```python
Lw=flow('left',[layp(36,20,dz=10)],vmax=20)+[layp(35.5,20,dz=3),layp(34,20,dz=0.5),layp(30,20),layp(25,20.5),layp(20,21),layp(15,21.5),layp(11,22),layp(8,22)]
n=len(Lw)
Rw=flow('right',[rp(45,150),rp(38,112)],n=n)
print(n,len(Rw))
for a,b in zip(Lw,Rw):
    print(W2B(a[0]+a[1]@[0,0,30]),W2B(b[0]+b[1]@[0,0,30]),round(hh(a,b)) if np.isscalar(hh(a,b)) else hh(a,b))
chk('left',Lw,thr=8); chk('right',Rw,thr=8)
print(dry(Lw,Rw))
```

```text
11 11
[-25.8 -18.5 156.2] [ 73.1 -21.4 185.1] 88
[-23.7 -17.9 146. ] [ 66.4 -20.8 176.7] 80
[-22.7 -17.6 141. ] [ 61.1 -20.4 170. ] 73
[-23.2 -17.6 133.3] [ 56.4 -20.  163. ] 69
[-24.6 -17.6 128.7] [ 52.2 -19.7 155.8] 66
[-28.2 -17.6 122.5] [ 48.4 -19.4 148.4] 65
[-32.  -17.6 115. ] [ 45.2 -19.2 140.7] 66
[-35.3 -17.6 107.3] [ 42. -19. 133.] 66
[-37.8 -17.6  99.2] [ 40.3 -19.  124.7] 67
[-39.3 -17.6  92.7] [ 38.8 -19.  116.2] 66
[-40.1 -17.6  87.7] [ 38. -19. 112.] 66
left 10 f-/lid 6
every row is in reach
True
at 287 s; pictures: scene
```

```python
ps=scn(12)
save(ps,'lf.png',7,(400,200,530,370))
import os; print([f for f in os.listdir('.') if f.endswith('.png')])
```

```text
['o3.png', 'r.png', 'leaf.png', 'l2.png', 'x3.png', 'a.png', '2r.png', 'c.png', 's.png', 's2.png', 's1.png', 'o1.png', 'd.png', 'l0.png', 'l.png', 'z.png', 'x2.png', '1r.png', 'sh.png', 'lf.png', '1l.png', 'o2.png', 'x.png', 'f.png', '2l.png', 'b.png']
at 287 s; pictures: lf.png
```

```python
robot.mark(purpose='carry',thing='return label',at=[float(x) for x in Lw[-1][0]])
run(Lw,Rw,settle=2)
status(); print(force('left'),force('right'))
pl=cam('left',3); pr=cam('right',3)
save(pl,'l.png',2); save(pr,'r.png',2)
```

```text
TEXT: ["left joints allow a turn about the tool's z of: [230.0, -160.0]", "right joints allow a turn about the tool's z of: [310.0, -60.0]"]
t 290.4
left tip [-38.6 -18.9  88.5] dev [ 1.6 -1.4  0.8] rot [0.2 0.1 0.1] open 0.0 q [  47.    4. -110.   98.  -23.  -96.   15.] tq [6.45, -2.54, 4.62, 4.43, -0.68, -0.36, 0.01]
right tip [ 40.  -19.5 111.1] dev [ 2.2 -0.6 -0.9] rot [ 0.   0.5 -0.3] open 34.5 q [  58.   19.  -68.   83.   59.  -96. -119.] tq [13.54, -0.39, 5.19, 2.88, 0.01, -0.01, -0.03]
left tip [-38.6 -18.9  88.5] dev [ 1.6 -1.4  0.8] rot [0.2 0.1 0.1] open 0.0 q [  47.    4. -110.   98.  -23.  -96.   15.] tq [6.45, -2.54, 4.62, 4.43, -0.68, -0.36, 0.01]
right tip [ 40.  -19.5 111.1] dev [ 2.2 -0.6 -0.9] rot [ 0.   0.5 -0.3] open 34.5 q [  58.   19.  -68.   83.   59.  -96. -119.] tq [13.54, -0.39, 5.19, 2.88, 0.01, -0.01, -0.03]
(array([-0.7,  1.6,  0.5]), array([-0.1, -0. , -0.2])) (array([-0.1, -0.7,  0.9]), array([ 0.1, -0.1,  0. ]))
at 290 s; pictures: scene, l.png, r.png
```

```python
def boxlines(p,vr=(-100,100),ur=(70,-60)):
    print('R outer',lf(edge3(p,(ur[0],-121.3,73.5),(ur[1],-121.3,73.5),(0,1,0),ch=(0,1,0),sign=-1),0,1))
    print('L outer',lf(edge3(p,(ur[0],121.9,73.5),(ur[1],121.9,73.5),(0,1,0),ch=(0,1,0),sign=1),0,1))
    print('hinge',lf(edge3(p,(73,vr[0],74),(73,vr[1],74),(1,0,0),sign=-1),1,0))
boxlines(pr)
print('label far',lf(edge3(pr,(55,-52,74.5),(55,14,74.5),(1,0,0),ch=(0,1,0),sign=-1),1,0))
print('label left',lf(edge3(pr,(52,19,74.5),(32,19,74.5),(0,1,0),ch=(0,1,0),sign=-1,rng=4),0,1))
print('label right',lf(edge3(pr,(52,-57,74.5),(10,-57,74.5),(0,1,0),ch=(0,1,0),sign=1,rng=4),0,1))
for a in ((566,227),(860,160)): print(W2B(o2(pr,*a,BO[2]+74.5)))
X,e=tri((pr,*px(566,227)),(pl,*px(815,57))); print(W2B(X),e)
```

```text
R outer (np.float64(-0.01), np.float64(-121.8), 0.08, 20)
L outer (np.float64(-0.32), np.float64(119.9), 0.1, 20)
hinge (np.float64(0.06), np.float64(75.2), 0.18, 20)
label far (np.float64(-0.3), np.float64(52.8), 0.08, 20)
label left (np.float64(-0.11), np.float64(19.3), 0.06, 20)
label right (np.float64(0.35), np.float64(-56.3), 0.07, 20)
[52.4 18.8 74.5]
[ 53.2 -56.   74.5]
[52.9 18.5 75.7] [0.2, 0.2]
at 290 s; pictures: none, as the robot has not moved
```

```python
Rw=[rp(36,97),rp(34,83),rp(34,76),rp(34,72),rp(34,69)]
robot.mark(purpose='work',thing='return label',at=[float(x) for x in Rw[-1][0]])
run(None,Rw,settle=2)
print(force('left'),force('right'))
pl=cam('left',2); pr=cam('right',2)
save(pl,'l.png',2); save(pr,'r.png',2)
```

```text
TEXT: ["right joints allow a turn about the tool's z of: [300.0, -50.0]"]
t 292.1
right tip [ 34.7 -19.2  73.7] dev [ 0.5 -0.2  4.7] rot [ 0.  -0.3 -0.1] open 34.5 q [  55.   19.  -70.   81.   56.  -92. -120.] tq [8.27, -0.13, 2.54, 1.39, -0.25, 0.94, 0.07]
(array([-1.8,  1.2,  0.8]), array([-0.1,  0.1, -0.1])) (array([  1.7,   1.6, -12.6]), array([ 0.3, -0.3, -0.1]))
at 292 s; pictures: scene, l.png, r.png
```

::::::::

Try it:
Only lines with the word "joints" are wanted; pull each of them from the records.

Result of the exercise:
TEXT: ["left joints allow a turn about the tool's z of: [230.0, -160.0]", "right joints allow a turn about the tool's z of: [310.0, -60.0]"]
TEXT: ["right joints allow a turn about the tool's z of: [300.0, -50.0]"]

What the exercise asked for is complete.